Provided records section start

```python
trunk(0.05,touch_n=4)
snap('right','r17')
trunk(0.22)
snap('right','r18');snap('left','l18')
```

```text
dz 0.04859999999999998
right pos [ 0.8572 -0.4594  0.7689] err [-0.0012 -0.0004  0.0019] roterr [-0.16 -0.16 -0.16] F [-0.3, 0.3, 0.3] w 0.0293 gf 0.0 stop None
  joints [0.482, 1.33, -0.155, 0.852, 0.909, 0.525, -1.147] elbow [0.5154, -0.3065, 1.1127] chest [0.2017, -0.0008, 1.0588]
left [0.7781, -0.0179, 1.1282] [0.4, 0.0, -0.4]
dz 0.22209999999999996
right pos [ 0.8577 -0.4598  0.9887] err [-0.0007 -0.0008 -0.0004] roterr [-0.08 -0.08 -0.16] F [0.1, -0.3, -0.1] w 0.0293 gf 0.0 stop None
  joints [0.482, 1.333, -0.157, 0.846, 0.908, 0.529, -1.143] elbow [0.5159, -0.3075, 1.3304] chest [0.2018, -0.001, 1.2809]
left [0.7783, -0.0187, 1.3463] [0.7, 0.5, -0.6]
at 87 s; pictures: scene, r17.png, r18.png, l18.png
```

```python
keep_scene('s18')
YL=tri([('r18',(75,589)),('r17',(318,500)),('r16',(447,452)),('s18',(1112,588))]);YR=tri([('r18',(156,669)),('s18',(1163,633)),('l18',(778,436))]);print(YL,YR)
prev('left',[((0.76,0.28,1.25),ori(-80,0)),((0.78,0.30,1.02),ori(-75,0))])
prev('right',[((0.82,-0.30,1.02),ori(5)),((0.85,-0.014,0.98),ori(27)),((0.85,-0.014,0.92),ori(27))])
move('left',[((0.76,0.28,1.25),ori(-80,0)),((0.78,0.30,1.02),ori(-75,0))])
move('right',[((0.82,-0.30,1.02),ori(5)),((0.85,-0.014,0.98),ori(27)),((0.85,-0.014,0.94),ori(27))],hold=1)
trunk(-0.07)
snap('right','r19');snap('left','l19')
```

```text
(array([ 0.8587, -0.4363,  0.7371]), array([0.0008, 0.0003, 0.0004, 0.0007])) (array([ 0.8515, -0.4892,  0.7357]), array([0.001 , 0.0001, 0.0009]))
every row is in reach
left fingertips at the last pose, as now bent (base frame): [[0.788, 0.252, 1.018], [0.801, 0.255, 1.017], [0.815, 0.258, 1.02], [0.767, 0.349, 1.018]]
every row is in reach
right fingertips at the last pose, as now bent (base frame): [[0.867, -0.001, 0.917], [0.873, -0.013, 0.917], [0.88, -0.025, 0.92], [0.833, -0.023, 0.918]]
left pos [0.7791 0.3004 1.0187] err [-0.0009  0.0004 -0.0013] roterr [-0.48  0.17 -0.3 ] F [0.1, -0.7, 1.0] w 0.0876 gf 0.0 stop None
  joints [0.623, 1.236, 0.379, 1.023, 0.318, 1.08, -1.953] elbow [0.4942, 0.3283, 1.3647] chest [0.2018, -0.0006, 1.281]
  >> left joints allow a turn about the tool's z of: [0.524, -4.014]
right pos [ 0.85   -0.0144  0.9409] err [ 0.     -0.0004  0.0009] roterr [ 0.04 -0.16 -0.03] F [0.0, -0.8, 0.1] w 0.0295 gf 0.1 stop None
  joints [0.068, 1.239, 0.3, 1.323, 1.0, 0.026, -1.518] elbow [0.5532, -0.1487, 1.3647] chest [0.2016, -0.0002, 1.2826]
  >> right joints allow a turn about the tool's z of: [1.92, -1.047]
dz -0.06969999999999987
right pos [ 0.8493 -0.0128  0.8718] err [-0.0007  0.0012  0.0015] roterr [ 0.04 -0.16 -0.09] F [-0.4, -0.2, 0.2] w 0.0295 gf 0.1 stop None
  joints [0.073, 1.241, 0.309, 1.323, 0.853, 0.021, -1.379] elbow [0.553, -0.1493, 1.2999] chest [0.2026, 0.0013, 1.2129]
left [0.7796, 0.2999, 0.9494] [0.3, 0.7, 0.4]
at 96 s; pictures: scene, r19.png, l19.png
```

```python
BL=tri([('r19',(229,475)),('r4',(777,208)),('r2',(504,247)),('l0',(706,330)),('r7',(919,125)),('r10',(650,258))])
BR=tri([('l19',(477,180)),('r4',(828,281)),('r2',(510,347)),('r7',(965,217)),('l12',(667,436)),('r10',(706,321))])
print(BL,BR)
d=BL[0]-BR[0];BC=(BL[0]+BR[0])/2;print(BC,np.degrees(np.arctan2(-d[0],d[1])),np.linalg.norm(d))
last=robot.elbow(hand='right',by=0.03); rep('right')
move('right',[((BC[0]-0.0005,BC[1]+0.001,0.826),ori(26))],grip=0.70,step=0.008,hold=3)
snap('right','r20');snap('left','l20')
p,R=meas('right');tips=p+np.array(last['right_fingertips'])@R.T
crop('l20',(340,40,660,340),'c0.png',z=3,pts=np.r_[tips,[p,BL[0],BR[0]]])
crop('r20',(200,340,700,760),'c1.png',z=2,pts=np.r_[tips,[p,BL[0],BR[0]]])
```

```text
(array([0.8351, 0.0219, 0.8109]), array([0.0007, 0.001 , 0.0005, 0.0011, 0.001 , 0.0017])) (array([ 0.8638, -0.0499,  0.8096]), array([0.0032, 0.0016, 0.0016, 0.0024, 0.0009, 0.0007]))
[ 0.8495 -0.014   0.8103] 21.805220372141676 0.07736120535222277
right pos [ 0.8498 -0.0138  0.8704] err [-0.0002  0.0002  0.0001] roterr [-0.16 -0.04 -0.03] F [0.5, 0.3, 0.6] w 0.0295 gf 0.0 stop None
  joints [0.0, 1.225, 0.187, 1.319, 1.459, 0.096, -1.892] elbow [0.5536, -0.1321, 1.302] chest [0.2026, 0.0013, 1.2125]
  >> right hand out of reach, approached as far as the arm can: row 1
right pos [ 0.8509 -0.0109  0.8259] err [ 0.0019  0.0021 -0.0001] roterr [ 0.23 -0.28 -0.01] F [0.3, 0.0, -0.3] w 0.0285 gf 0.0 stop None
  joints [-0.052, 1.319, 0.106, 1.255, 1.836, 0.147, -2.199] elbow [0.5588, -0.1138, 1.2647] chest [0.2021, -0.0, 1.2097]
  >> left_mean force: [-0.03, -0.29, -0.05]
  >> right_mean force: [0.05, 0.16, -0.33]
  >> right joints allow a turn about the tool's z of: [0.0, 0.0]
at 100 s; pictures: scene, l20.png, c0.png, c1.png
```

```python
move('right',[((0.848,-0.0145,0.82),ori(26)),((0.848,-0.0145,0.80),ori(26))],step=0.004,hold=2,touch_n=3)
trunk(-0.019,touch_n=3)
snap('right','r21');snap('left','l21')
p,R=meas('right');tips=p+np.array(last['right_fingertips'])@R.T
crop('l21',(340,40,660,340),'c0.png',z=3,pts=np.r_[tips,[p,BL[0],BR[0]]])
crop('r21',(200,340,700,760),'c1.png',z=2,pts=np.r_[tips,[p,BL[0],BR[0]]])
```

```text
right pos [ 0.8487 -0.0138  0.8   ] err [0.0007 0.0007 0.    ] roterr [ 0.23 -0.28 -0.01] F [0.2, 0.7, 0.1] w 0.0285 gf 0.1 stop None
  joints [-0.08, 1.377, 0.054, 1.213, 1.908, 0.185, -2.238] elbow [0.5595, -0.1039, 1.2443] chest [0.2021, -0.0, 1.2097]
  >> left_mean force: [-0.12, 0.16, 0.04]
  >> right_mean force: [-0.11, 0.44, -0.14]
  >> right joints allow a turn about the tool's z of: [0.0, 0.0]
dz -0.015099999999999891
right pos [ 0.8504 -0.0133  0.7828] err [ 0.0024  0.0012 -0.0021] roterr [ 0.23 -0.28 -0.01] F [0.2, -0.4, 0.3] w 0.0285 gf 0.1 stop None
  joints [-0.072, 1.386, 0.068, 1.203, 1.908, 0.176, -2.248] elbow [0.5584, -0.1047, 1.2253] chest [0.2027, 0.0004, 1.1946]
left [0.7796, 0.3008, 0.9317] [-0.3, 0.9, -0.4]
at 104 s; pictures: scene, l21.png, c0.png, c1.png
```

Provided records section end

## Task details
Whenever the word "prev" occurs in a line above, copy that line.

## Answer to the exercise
prev('left',[((0.76,0.28,1.25),ori(-80,0)),((0.78,0.30,1.02),ori(-75,0))])
prev('right',[((0.82,-0.30,1.02),ori(5)),((0.85,-0.014,0.98),ori(27)),((0.85,-0.014,0.92),ori(27))])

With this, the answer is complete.